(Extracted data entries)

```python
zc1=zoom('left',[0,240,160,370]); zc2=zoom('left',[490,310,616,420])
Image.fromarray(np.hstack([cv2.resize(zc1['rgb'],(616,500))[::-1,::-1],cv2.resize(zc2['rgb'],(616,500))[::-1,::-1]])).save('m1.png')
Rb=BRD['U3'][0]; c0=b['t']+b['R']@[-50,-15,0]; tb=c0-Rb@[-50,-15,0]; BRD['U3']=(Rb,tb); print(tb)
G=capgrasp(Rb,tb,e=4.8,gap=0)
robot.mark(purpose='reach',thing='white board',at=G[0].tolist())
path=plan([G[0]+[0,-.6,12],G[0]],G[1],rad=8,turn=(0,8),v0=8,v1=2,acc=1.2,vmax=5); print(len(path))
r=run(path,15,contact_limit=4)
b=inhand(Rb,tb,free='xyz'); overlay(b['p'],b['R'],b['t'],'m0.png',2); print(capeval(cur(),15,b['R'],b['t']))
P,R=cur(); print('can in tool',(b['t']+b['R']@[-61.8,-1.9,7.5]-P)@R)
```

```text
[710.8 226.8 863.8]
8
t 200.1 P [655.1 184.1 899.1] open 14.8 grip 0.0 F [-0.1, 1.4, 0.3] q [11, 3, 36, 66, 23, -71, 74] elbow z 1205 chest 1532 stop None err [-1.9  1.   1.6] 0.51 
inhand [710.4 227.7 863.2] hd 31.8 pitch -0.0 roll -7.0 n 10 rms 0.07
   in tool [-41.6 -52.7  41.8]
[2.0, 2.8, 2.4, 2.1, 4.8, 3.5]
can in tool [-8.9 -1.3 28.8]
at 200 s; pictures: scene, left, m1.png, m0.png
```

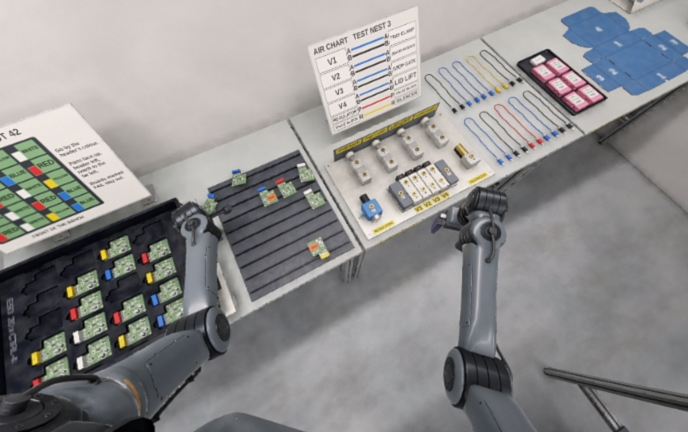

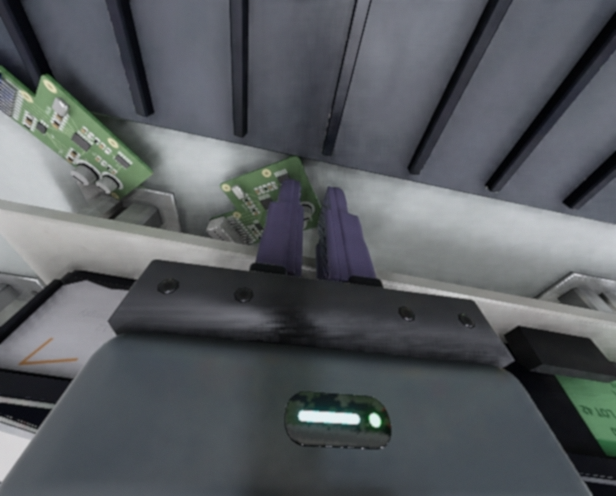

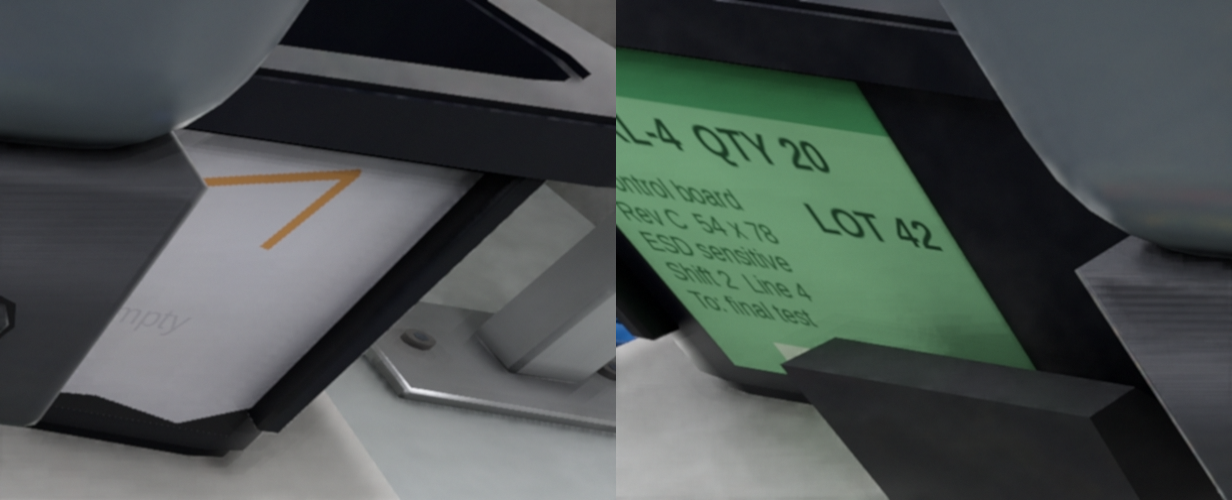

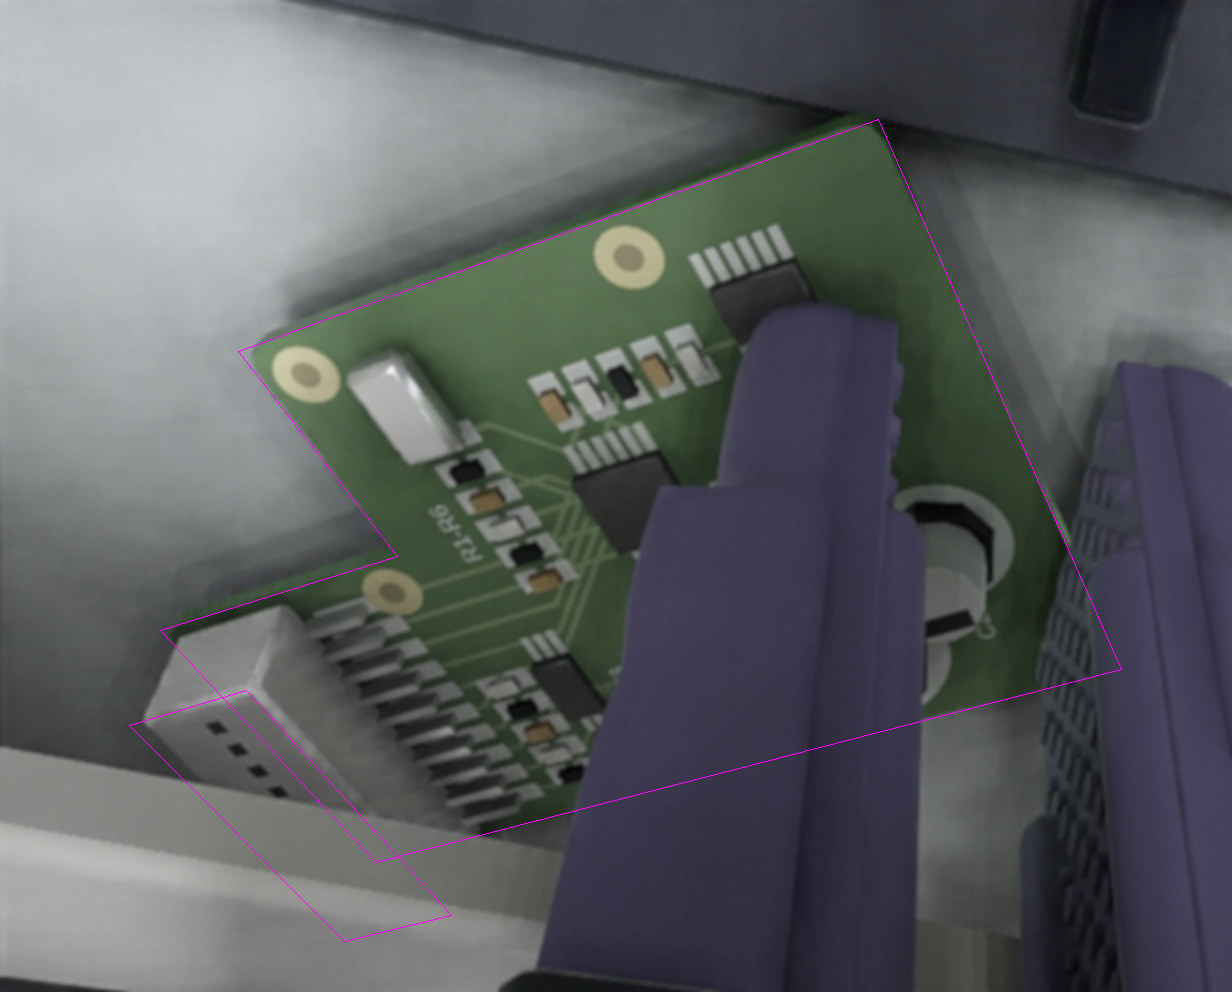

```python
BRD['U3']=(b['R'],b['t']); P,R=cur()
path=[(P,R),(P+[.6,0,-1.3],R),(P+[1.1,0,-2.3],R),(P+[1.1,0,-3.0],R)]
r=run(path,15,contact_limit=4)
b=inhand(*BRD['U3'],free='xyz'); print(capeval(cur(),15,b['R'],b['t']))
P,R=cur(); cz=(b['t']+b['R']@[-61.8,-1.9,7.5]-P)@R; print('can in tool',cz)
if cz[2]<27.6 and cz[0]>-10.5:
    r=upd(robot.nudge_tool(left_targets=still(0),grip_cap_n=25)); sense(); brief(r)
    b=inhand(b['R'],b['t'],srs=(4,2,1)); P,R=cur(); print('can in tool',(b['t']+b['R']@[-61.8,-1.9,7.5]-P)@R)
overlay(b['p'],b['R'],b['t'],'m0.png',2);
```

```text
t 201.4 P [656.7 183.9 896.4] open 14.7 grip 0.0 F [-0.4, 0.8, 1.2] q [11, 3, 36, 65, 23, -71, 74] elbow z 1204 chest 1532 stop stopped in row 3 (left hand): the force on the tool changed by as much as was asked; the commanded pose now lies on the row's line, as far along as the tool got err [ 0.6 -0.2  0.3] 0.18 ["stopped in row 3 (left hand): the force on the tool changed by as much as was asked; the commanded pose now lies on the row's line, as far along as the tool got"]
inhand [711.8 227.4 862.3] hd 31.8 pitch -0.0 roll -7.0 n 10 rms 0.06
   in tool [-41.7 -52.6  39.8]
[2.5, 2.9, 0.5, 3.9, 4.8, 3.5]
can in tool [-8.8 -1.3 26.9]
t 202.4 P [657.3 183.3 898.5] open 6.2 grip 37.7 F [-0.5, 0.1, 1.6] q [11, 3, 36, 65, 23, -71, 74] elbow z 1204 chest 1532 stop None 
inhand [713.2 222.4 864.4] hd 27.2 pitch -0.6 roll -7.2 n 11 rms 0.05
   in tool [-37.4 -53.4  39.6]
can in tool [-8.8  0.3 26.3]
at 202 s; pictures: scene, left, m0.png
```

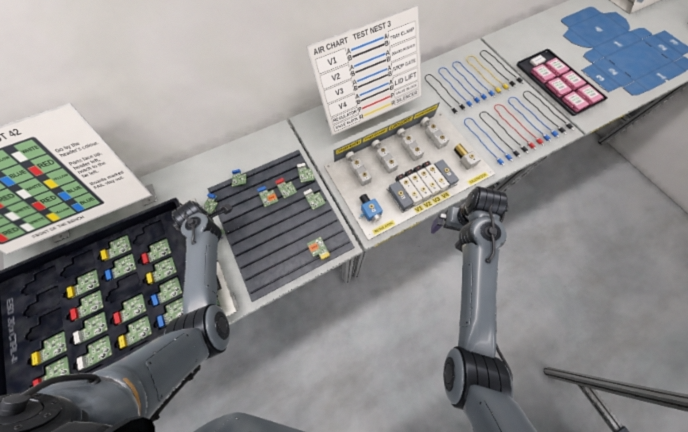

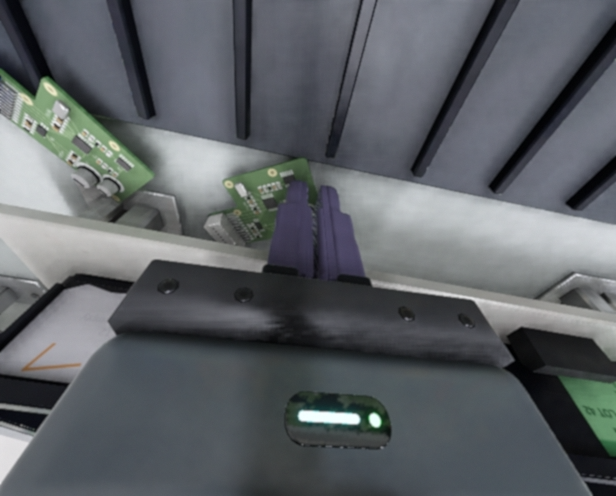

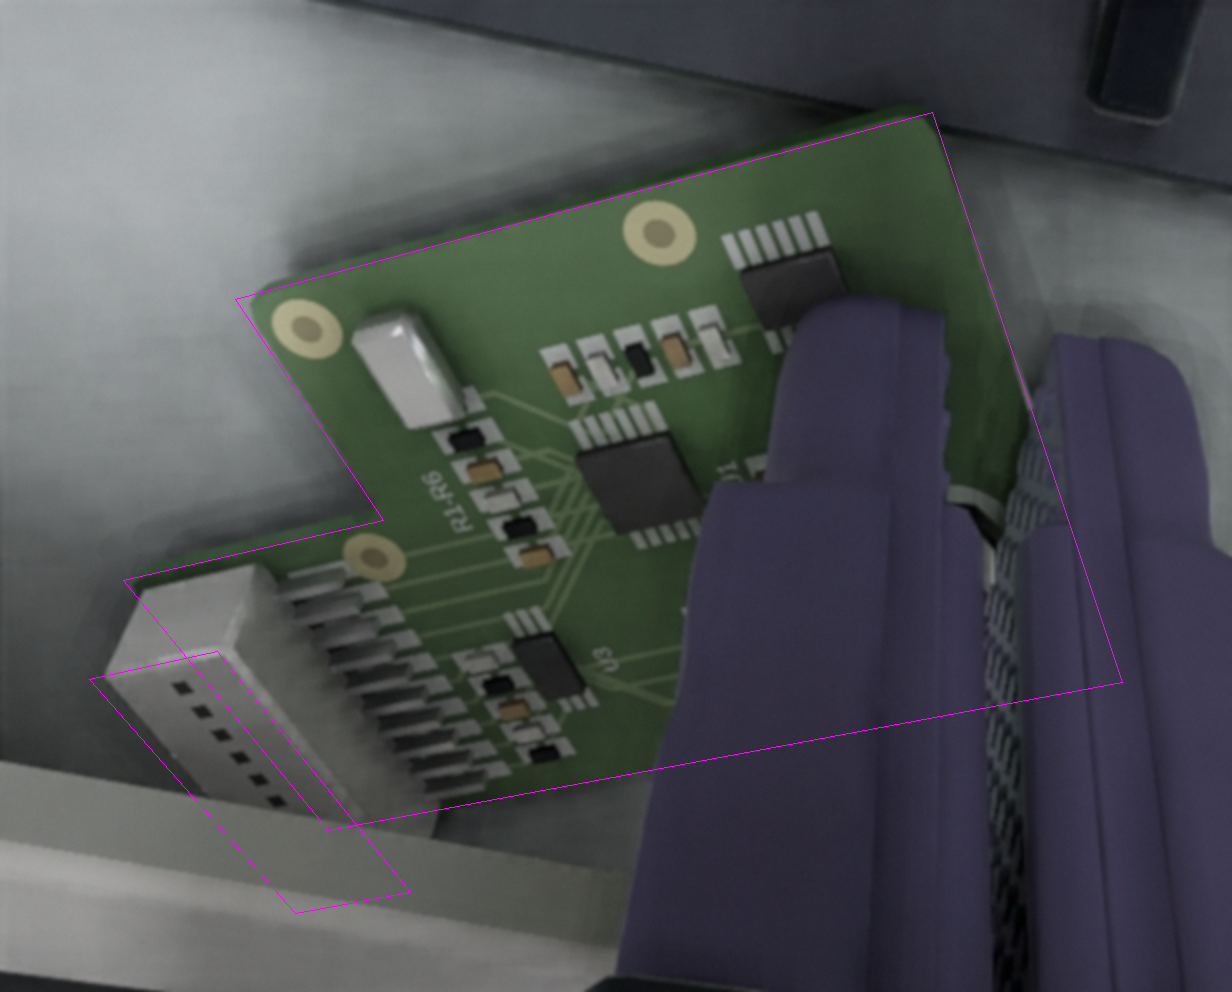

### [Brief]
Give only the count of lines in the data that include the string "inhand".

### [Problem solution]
6